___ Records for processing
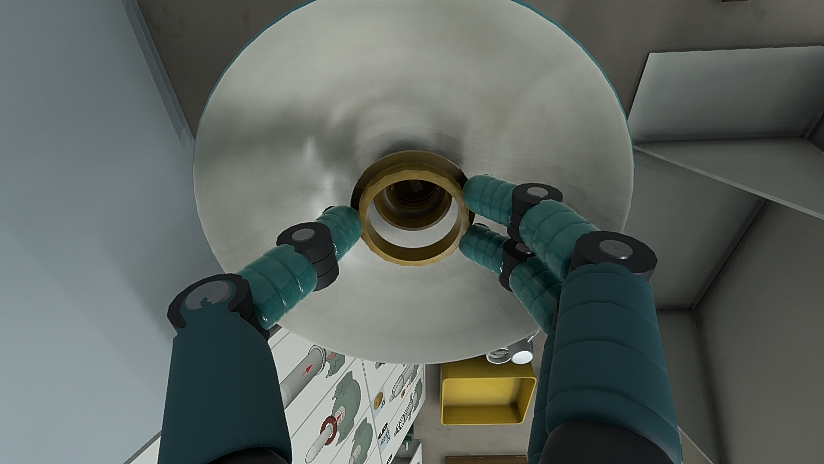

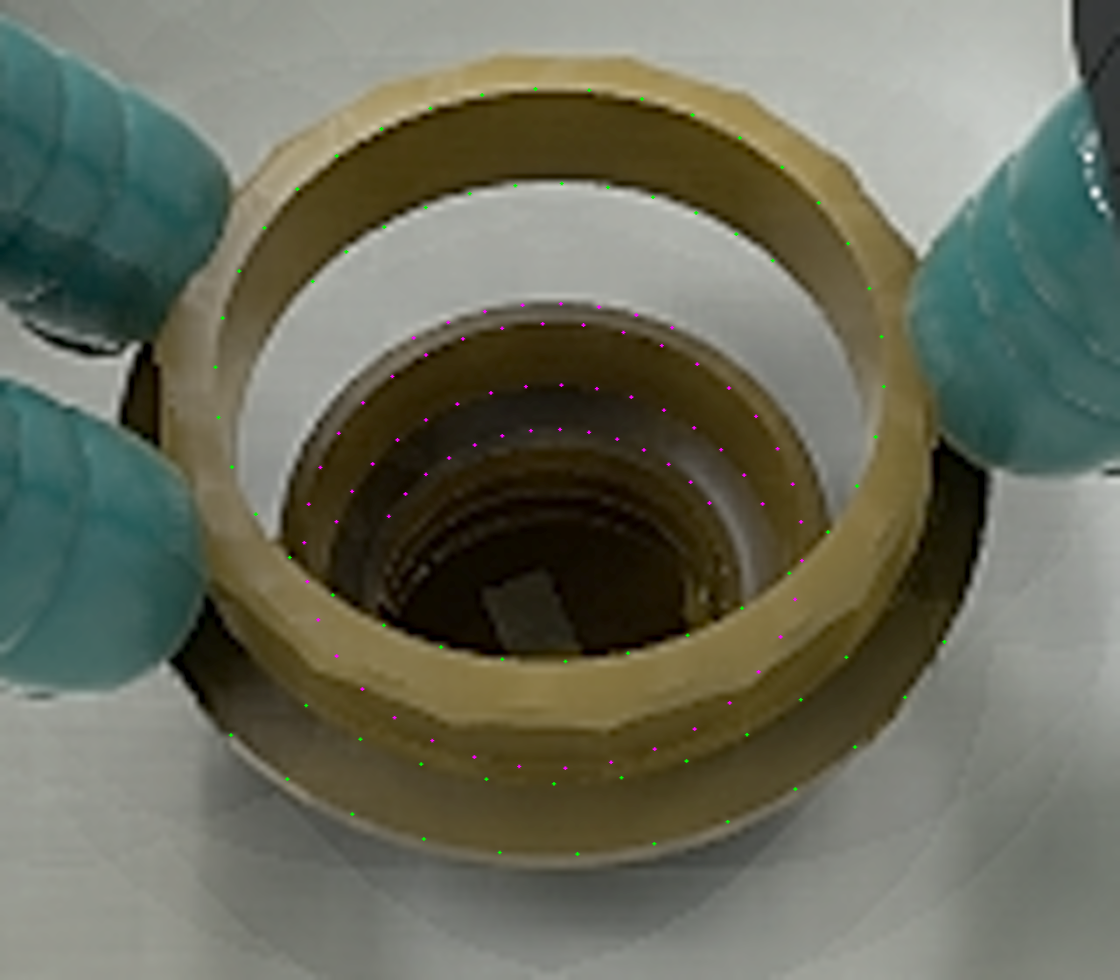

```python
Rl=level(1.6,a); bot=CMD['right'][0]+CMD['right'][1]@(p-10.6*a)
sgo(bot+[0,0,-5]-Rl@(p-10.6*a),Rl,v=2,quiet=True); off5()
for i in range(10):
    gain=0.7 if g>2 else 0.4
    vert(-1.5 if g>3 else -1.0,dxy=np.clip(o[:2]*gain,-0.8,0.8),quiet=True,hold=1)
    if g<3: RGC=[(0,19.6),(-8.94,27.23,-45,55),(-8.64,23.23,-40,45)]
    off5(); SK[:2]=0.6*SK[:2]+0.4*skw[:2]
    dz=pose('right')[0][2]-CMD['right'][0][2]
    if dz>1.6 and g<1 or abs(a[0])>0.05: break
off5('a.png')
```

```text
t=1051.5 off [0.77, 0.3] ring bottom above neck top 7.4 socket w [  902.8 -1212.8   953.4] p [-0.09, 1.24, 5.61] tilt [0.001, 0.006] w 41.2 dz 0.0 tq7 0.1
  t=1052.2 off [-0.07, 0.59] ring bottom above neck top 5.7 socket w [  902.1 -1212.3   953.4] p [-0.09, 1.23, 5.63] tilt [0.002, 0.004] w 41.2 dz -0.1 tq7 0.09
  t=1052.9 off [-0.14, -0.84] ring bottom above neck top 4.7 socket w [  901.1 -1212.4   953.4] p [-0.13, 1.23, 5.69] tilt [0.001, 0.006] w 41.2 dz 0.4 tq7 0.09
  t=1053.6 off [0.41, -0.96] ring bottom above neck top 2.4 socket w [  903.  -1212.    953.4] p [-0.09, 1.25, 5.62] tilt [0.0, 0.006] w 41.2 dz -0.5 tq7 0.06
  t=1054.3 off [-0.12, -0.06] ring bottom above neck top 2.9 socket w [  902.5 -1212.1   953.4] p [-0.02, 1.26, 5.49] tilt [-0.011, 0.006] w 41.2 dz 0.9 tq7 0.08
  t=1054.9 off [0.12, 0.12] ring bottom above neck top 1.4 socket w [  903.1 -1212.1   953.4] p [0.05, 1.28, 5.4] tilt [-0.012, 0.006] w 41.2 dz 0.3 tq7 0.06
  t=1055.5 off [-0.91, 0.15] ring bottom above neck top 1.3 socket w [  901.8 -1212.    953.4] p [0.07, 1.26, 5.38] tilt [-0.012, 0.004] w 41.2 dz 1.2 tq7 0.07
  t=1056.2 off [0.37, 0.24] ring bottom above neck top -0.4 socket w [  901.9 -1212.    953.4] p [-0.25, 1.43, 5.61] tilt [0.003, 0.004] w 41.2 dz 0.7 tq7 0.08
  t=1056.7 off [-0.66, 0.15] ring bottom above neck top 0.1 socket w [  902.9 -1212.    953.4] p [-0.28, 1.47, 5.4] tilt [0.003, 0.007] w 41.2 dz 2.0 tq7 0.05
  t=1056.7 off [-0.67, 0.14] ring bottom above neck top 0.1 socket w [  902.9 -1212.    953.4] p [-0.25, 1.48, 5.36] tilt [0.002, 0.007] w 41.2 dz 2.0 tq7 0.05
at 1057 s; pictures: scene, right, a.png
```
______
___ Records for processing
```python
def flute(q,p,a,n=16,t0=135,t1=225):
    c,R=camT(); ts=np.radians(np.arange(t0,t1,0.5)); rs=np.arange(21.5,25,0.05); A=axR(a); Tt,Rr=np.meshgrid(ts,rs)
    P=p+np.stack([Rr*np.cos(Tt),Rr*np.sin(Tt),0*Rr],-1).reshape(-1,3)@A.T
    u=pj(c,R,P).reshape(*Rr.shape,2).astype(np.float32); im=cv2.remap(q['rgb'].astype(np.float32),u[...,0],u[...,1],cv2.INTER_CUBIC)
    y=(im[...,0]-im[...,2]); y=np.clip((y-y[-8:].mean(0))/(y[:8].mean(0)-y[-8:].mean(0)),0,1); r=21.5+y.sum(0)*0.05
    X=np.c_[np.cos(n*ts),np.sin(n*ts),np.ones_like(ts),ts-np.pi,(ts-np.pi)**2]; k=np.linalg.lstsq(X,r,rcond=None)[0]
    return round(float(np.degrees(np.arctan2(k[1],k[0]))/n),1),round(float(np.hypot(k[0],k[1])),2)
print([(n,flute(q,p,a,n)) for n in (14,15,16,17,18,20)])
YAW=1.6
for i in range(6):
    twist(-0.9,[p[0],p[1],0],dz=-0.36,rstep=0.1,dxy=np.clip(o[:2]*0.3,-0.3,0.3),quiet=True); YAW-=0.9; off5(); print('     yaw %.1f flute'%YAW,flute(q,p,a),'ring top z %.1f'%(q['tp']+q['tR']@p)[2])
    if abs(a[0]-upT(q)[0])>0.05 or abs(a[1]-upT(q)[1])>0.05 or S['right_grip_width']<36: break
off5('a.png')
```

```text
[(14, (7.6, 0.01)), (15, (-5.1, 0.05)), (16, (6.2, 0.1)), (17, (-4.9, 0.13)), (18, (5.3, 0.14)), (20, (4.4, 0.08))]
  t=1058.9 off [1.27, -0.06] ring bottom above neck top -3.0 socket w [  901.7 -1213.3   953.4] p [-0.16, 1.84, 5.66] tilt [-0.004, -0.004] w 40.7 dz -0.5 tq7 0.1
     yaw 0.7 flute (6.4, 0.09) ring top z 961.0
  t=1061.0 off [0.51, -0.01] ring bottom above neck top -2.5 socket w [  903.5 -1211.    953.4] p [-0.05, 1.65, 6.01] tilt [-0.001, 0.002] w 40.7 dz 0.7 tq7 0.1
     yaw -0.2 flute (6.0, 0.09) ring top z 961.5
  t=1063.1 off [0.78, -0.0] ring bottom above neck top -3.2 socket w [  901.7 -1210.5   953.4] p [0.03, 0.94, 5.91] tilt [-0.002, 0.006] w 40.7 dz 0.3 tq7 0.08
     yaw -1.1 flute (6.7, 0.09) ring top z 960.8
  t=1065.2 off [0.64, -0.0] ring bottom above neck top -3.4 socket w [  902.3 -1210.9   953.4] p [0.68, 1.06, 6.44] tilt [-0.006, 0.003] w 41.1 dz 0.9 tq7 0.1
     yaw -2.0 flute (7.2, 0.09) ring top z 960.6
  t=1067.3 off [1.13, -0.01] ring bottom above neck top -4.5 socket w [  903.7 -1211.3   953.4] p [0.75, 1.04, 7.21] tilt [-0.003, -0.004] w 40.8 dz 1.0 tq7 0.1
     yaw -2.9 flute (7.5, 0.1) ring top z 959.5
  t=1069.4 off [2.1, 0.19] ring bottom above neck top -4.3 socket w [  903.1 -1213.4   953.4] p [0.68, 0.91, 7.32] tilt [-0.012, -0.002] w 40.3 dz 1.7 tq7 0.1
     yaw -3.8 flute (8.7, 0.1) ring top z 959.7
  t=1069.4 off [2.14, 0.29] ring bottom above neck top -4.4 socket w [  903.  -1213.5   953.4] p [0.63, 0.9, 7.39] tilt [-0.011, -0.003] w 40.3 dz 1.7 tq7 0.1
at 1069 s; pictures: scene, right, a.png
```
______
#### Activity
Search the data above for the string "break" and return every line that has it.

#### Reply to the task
    if dz>1.6 and g<1 or abs(a[0])>0.05: break
    if abs(a[0]-upT(q)[0])>0.05 or abs(a[1]-upT(q)[1])>0.05 or S['right_grip_width']<36: break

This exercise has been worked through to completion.